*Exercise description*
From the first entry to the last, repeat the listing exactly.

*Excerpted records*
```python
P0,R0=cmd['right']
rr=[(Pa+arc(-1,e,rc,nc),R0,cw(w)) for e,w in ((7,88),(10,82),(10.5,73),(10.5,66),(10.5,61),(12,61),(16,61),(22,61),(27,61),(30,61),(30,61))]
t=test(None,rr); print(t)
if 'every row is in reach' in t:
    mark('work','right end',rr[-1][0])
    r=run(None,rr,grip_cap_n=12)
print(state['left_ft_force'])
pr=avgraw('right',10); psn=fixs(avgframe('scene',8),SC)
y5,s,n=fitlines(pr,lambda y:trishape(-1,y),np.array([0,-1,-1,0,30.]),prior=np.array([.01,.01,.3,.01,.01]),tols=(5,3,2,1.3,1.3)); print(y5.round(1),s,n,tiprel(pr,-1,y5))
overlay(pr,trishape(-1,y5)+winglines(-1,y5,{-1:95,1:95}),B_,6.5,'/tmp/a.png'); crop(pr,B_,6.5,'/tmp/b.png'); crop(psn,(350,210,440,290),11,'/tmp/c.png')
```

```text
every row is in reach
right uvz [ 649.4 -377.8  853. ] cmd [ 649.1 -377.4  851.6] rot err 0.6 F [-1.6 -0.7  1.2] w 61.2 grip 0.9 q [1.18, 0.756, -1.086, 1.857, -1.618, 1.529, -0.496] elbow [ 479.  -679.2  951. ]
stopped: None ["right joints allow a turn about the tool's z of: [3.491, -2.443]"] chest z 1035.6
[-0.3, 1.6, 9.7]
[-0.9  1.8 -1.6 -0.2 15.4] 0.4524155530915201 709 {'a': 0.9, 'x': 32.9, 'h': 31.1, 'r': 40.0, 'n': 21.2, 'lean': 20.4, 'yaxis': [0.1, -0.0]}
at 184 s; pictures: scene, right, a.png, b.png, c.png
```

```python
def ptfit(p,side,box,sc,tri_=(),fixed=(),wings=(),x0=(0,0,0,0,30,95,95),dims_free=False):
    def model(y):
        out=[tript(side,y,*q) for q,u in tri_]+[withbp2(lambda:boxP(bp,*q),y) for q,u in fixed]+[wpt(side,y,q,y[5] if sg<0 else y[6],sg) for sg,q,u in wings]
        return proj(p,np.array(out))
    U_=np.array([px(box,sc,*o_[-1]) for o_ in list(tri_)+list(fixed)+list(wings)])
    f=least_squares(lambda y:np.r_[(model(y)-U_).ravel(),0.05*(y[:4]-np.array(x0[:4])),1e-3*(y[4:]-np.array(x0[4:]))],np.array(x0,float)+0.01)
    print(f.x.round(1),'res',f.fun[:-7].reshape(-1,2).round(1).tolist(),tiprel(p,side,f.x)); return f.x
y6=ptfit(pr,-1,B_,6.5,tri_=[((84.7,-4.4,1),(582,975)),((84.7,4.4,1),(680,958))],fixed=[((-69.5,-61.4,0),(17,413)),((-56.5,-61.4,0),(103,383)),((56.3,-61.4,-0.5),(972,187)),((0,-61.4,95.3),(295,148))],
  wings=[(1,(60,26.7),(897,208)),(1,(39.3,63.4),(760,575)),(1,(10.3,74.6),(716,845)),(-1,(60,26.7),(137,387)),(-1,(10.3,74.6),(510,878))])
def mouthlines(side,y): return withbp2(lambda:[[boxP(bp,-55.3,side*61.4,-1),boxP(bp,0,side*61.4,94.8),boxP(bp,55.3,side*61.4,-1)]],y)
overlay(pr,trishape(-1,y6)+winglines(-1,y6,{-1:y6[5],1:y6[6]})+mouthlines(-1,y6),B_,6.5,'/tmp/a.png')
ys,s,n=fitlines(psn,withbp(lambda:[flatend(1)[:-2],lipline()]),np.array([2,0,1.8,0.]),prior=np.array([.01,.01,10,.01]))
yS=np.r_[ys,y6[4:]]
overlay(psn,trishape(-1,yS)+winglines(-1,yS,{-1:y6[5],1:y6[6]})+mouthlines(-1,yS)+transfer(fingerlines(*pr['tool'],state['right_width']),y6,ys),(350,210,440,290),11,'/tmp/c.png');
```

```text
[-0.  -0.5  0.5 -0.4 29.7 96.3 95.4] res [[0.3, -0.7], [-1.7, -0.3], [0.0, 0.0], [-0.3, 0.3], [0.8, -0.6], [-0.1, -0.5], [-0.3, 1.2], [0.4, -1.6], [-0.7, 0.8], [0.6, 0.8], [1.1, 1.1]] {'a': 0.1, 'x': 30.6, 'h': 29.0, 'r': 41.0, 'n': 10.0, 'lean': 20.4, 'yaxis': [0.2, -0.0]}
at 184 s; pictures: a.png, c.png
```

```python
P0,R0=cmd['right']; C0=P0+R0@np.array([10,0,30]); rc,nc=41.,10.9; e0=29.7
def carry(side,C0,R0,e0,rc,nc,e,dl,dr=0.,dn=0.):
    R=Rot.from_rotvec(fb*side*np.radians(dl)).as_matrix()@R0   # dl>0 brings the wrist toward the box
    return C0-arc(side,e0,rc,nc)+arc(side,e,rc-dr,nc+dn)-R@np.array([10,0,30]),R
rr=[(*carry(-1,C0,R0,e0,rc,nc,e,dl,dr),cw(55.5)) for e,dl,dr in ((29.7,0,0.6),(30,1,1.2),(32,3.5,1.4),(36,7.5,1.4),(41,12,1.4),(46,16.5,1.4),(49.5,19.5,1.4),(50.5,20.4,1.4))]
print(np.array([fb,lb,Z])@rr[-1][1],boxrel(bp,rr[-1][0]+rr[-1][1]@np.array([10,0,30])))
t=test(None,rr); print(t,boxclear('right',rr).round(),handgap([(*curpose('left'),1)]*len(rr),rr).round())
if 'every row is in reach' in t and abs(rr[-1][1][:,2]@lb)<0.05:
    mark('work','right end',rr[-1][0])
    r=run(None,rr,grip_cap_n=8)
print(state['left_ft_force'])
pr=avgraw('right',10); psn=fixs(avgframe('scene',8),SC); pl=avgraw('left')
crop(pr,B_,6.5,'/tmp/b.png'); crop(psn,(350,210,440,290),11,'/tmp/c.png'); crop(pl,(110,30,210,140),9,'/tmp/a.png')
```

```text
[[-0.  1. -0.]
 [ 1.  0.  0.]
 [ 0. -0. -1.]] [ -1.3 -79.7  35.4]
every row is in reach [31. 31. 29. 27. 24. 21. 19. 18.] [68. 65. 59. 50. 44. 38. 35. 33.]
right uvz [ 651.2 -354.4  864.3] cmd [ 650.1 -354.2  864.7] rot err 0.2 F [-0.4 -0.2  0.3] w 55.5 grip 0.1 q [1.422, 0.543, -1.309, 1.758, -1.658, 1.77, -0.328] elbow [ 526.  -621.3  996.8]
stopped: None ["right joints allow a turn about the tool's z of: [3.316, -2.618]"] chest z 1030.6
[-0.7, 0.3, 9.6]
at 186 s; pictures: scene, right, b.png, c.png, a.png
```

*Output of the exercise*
```python
P0,R0=cmd['right']
rr=[(Pa+arc(-1,e,rc,nc),R0,cw(w)) for e,w in ((7,88),(10,82),(10.5,73),(10.5,66),(10.5,61),(12,61),(16,61),(22,61),(27,61),(30,61),(30,61))]
t=test(None,rr); print(t)
if 'every row is in reach' in t:
    mark('work','right end',rr[-1][0])
    r=run(None,rr,grip_cap_n=12)
print(state['left_ft_force'])
pr=avgraw('right',10); psn=fixs(avgframe('scene',8),SC)
y5,s,n=fitlines(pr,lambda y:trishape(-1,y),np.array([0,-1,-1,0,30.]),prior=np.array([.01,.01,.3,.01,.01]),tols=(5,3,2,1.3,1.3)); print(y5.round(1),s,n,tiprel(pr,-1,y5))
overlay(pr,trishape(-1,y5)+winglines(-1,y5,{-1:95,1:95}),B_,6.5,'/tmp/a.png'); crop(pr,B_,6.5,'/tmp/b.png'); crop(psn,(350,210,440,290),11,'/tmp/c.png')
```

```text
every row is in reach
right uvz [ 649.4 -377.8  853. ] cmd [ 649.1 -377.4  851.6] rot err 0.6 F [-1.6 -0.7  1.2] w 61.2 grip 0.9 q [1.18, 0.756, -1.086, 1.857, -1.618, 1.529, -0.496] elbow [ 479.  -679.2  951. ]
stopped: None ["right joints allow a turn about the tool's z of: [3.491, -2.443]"] chest z 1035.6
[-0.3, 1.6, 9.7]
[-0.9  1.8 -1.6 -0.2 15.4] 0.4524155530915201 709 {'a': 0.9, 'x': 32.9, 'h': 31.1, 'r': 40.0, 'n': 21.2, 'lean': 20.4, 'yaxis': [0.1, -0.0]}
at 184 s; pictures: scene, right, a.png, b.png, c.png
```

```python
def ptfit(p,side,box,sc,tri_=(),fixed=(),wings=(),x0=(0,0,0,0,30,95,95),dims_free=False):
    def model(y):
        out=[tript(side,y,*q) for q,u in tri_]+[withbp2(lambda:boxP(bp,*q),y) for q,u in fixed]+[wpt(side,y,q,y[5] if sg<0 else y[6],sg) for sg,q,u in wings]
        return proj(p,np.array(out))
    U_=np.array([px(box,sc,*o_[-1]) for o_ in list(tri_)+list(fixed)+list(wings)])
    f=least_squares(lambda y:np.r_[(model(y)-U_).ravel(),0.05*(y[:4]-np.array(x0[:4])),1e-3*(y[4:]-np.array(x0[4:]))],np.array(x0,float)+0.01)
    print(f.x.round(1),'res',f.fun[:-7].reshape(-1,2).round(1).tolist(),tiprel(p,side,f.x)); return f.x
y6=ptfit(pr,-1,B_,6.5,tri_=[((84.7,-4.4,1),(582,975)),((84.7,4.4,1),(680,958))],fixed=[((-69.5,-61.4,0),(17,413)),((-56.5,-61.4,0),(103,383)),((56.3,-61.4,-0.5),(972,187)),((0,-61.4,95.3),(295,148))],
  wings=[(1,(60,26.7),(897,208)),(1,(39.3,63.4),(760,575)),(1,(10.3,74.6),(716,845)),(-1,(60,26.7),(137,387)),(-1,(10.3,74.6),(510,878))])
def mouthlines(side,y): return withbp2(lambda:[[boxP(bp,-55.3,side*61.4,-1),boxP(bp,0,side*61.4,94.8),boxP(bp,55.3,side*61.4,-1)]],y)
overlay(pr,trishape(-1,y6)+winglines(-1,y6,{-1:y6[5],1:y6[6]})+mouthlines(-1,y6),B_,6.5,'/tmp/a.png')
ys,s,n=fitlines(psn,withbp(lambda:[flatend(1)[:-2],lipline()]),np.array([2,0,1.8,0.]),prior=np.array([.01,.01,10,.01]))
yS=np.r_[ys,y6[4:]]
overlay(psn,trishape(-1,yS)+winglines(-1,yS,{-1:y6[5],1:y6[6]})+mouthlines(-1,yS)+transfer(fingerlines(*pr['tool'],state['right_width']),y6,ys),(350,210,440,290),11,'/tmp/c.png');
```

```text
[-0.  -0.5  0.5 -0.4 29.7 96.3 95.4] res [[0.3, -0.7], [-1.7, -0.3], [0.0, 0.0], [-0.3, 0.3], [0.8, -0.6], [-0.1, -0.5], [-0.3, 1.2], [0.4, -1.6], [-0.7, 0.8], [0.6, 0.8], [1.1, 1.1]] {'a': 0.1, 'x': 30.6, 'h': 29.0, 'r': 41.0, 'n': 10.0, 'lean': 20.4, 'yaxis': [0.2, -0.0]}
at 184 s; pictures: a.png, c.png
```

```python
P0,R0=cmd['right']; C0=P0+R0@np.array([10,0,30]); rc,nc=41.,10.9; e0=29.7
def carry(side,C0,R0,e0,rc,nc,e,dl,dr=0.,dn=0.):
    R=Rot.from_rotvec(fb*side*np.radians(dl)).as_matrix()@R0   # dl>0 brings the wrist toward the box
    return C0-arc(side,e0,rc,nc)+arc(side,e,rc-dr,nc+dn)-R@np.array([10,0,30]),R
rr=[(*carry(-1,C0,R0,e0,rc,nc,e,dl,dr),cw(55.5)) for e,dl,dr in ((29.7,0,0.6),(30,1,1.2),(32,3.5,1.4),(36,7.5,1.4),(41,12,1.4),(46,16.5,1.4),(49.5,19.5,1.4),(50.5,20.4,1.4))]
print(np.array([fb,lb,Z])@rr[-1][1],boxrel(bp,rr[-1][0]+rr[-1][1]@np.array([10,0,30])))
t=test(None,rr); print(t,boxclear('right',rr).round(),handgap([(*curpose('left'),1)]*len(rr),rr).round())
if 'every row is in reach' in t and abs(rr[-1][1][:,2]@lb)<0.05:
    mark('work','right end',rr[-1][0])
    r=run(None,rr,grip_cap_n=8)
print(state['left_ft_force'])
pr=avgraw('right',10); psn=fixs(avgframe('scene',8),SC); pl=avgraw('left')
crop(pr,B_,6.5,'/tmp/b.png'); crop(psn,(350,210,440,290),11,'/tmp/c.png'); crop(pl,(110,30,210,140),9,'/tmp/a.png')
```

```text
[[-0.  1. -0.]
 [ 1.  0.  0.]
 [ 0. -0. -1.]] [ -1.3 -79.7  35.4]
every row is in reach [31. 31. 29. 27. 24. 21. 19. 18.] [68. 65. 59. 50. 44. 38. 35. 33.]
right uvz [ 651.2 -354.4  864.3] cmd [ 650.1 -354.2  864.7] rot err 0.2 F [-0.4 -0.2  0.3] w 55.5 grip 0.1 q [1.422, 0.543, -1.309, 1.758, -1.658, 1.77, -0.328] elbow [ 526.  -621.3  996.8]
stopped: None ["right joints allow a turn about the tool's z of: [3.316, -2.618]"] chest z 1030.6
[-0.7, 0.3, 9.6]
at 186 s; pictures: scene, right, b.png, c.png, a.png
```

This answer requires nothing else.